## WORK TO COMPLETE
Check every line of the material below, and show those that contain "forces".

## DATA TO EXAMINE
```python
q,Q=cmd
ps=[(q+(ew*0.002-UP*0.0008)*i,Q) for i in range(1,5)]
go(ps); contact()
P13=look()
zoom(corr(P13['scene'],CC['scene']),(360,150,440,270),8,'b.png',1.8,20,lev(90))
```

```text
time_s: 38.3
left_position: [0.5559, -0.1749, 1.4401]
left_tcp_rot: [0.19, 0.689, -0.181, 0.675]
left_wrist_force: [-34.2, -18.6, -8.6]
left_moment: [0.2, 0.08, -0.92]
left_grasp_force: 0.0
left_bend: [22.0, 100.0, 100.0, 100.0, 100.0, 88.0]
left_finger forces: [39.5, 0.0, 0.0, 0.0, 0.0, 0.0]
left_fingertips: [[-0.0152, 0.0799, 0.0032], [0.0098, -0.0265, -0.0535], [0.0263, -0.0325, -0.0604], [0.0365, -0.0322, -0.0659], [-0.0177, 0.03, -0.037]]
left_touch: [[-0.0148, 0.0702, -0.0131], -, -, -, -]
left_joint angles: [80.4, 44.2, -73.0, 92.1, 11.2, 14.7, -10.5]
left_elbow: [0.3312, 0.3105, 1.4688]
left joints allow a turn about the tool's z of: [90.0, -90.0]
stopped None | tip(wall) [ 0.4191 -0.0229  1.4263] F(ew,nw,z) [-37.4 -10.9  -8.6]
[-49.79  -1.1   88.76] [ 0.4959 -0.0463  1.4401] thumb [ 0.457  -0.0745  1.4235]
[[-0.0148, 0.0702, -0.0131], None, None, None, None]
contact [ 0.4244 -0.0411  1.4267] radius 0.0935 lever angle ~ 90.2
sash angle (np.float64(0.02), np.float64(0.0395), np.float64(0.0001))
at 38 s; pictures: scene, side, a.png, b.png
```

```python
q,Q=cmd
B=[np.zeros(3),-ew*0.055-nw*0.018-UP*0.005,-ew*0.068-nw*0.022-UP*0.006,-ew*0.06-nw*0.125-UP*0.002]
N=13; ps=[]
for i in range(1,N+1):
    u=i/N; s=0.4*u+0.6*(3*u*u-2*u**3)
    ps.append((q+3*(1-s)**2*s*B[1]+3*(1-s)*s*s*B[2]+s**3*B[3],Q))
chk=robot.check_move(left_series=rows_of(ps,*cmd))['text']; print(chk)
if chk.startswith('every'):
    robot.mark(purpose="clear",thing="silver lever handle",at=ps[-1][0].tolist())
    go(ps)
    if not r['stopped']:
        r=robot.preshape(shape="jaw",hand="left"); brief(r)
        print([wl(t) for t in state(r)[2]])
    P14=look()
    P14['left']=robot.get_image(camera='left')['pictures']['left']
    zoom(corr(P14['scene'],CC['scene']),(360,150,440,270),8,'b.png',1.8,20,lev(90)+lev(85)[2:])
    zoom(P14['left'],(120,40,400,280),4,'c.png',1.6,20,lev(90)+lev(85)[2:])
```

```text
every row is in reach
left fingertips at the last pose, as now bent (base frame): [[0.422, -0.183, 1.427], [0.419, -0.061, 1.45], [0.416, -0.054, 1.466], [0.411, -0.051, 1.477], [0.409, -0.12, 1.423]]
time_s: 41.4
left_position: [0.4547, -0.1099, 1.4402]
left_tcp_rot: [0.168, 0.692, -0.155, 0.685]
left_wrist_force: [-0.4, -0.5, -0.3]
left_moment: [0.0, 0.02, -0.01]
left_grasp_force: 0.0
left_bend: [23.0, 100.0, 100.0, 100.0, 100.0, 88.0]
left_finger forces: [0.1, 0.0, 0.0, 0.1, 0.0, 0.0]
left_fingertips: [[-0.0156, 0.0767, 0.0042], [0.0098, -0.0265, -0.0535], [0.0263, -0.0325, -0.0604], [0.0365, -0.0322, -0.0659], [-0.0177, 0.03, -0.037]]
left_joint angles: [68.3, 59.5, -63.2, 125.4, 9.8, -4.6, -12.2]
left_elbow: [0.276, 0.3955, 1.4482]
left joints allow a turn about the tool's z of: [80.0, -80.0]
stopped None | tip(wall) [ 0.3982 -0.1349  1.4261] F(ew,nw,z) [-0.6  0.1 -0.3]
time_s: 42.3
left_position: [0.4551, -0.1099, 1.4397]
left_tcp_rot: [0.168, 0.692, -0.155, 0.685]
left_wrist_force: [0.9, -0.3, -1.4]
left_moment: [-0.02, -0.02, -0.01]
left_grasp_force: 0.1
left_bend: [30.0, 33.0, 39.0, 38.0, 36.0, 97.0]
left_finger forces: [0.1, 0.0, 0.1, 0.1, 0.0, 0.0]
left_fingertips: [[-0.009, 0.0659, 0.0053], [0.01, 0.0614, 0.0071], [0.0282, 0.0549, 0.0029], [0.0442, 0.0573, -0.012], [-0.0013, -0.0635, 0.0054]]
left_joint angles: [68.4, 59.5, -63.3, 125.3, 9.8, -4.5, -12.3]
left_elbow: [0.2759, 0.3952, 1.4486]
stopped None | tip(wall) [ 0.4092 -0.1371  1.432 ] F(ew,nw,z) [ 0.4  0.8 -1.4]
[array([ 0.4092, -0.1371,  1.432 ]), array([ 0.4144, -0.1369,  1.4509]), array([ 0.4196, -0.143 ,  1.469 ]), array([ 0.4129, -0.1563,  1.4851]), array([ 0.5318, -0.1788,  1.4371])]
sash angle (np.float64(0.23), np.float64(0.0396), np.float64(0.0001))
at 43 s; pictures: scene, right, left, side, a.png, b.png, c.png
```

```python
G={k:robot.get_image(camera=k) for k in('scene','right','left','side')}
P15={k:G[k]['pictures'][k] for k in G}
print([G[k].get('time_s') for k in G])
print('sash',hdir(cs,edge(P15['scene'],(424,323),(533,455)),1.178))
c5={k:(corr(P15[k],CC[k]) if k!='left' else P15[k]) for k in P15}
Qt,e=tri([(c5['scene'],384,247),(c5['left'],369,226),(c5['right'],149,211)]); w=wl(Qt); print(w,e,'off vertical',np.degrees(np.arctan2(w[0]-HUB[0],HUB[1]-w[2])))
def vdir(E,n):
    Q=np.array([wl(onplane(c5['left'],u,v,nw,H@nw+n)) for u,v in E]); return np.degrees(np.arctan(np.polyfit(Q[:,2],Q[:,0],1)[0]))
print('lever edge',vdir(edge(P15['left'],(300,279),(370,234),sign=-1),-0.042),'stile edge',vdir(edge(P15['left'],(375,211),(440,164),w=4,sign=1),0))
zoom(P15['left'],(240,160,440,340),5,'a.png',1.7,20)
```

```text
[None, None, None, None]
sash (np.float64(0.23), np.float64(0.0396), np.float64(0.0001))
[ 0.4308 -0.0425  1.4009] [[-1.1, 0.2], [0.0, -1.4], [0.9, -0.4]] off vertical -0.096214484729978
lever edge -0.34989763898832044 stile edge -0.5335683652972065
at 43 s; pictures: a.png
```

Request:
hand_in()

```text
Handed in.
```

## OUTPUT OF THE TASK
left_finger forces: [39.5, 0.0, 0.0, 0.0, 0.0, 0.0]
left_finger forces: [0.1, 0.0, 0.0, 0.1, 0.0, 0.0]
left_finger forces: [0.1, 0.0, 0.1, 0.1, 0.0, 0.0]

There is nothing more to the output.